Плюясь и матерясь про себя, веду Зину в комнату. Она в прокопчённом своём халате садится на диван, устраивая рядом палку, ставит телефон на колени и набирает номер:

 Милиция? С вами говорит пенсионерка Перелесова Зинаида Семёновна. Скажите, как мне быть? Ко мне каждый день приходит девушка или парень, и говорит, что он моя дочь. А какой он мне дочь! У меня никогда не было дочери. Они со своим любовником у меня деньги отбирают, мне есть нечего голодом сижу! Я сорок второго года рождения, участница войны, ветеран труда. Меня к Ельцину под конвоем возили на вертолёте. Я ему советы давала. Скажите, пожалуйста, к кому мне обращаться?

 Как к кому? К Ельцину, конечно!  Я стою рядом и мне прекрасно слышны ответы полицейских.

 К Ельцину?  Но ведь он ууумер!

 Да? А мы не знали! Вы откуда звоните?

 От Юры Извините, я не знаю его отчества.

 Дайте-ка ему трубку.

 Юра!  говорит дежурный полицейский.  Вы зачем позволяете ей звонить? Вы же знаете, что она больной человек, все буки нам забила, мы прячемся, когда она приходит!

 Я понимаю, но ведь она гражданка, имеет право на защиту. К ней на самом деле приходит дочь с сожителем: разберитесь, отнимают они деньги или нет, если отнимают, накажите, как следует.

 Ну да! Мы приедем, а она скажет, что сама им отдала, а может она придумала, что её грабят. Сколько раз она звонила, что у неё под полом женщины кричат!

 Я вас понял.

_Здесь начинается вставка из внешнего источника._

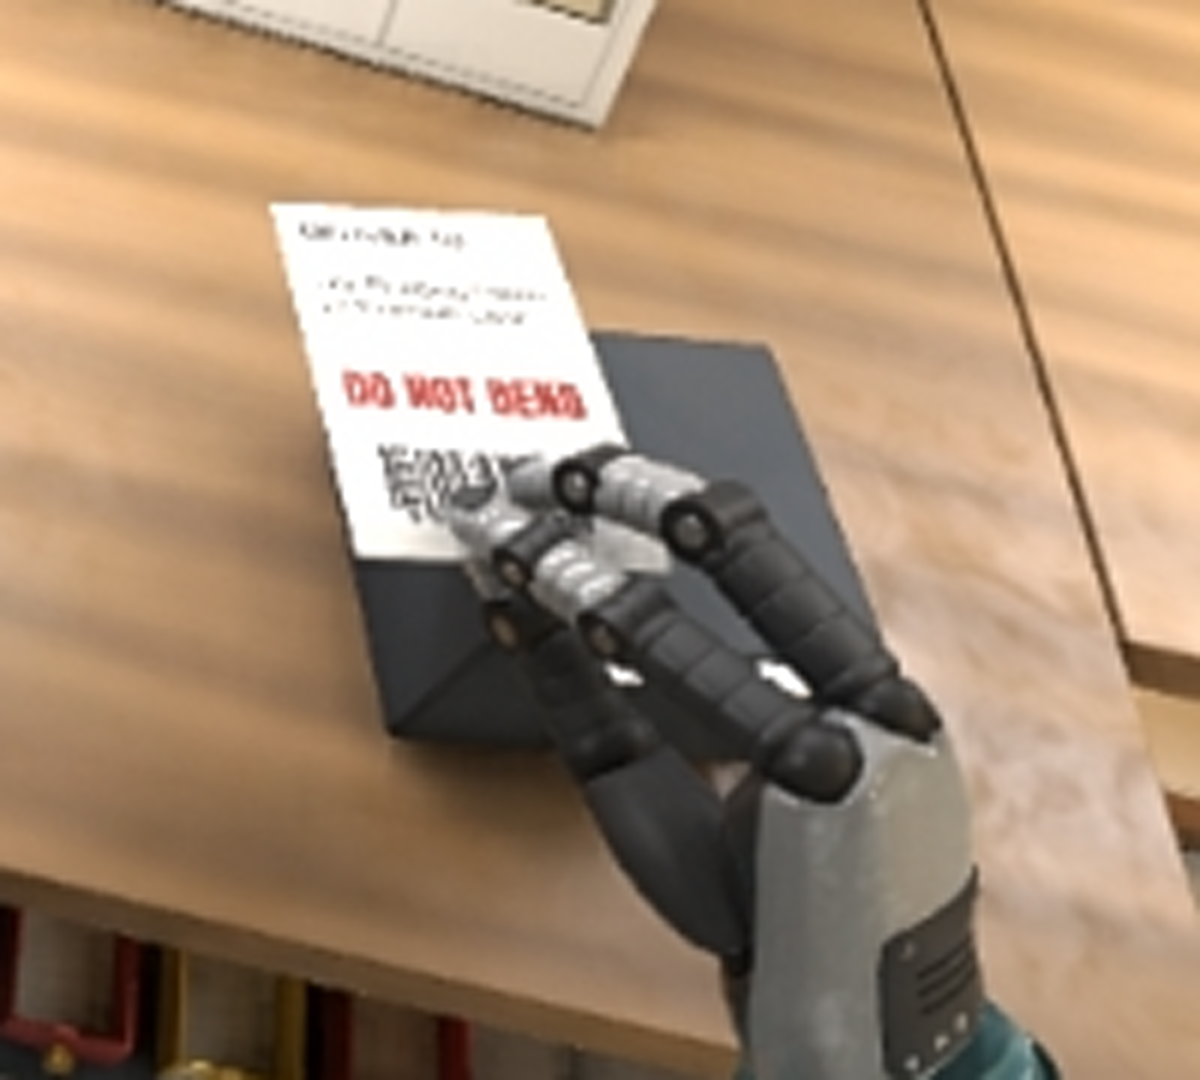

От меня она больше не позвонит.

 Что они сказали?  спрашивает Зина.

 Сказали, чтобы вы им не звонили.

 Они нас всех хотят уничтожить!  говорит Зина обречённо, ставя телефон на место.  Они всех птичек отравили, всех лисят убили! Вы видели кладбище в Райцентре? Там уже места нет! Меня хотели в больницу положить, а я сказала: «Вы ещё ни одного не вылечили: из вашей больницы только одна дорога на кладбище.

Несчастная Зина! Она была замужем у неё двое детей! Работала в совхозе ветеринаром. Но сорок лет назад заразилась бруцеллёзом. Лечилась, казалось, выздоровела. Потом новая беда: ехала с доярками на выпаса в открытом кузове. Машину тряхнуло на ухабе, она вылетела из кузова и ударилась головой о землю. Говорят, что Зина получала две пенсии: одну по старости, другую от совхоза за утрату трудоспособности. Нынешние хозяева, выкупившие совхоз, якобы, отказались ей платить. Не знаю, правда это или нет.

 Ну что?  спрашивает Оксана, когда я возвращаюсь.

Я передаю ей разговор Зины с полицейским, и мой с ним.

 Думаю, они просто не хотят этим заниматься.

 Конечно. Хотели бы давно прижучили эту Ниночку!  соглашается Оксана.  Не верю, что нельзя поставить у неё диктофон. Но ведь много чести такие технологии к ней применять Матвейка что делает?

 Артёмка пришёл. Сидят в беседке и играют в телефон. У Артёмки пальчики так и бегают по экрану, а наш сидит рядом и пялится.

 Пойду готовить обед,  говорит Оксана, а через минуту со двора доносится её голос, Артёмка, давай я вам с Матвейкой по три яичка подложу, пока играете, цыплят мне выведете.

 Ну, бабушка!  слышится недовольный вскрик Матвейки.

 Матвейка,  говорю я за обедом,  не смей повышать на бабушку голос. И вообще, в такую погоду надо бегать, играть в футбол, кататься на велосипедах. Мы с бабушкой зачем тебе велосипед купили? Будешь так играть станешь игроманом.

 Да не стану я игроманом! Что вы ко мне пристали?!

Я не знаю, что делать с Матвейкой. Отобрать у него телефон? Надрать уши? Я чувствую свою полную педагогическую несостоятельность. Оксана тоже.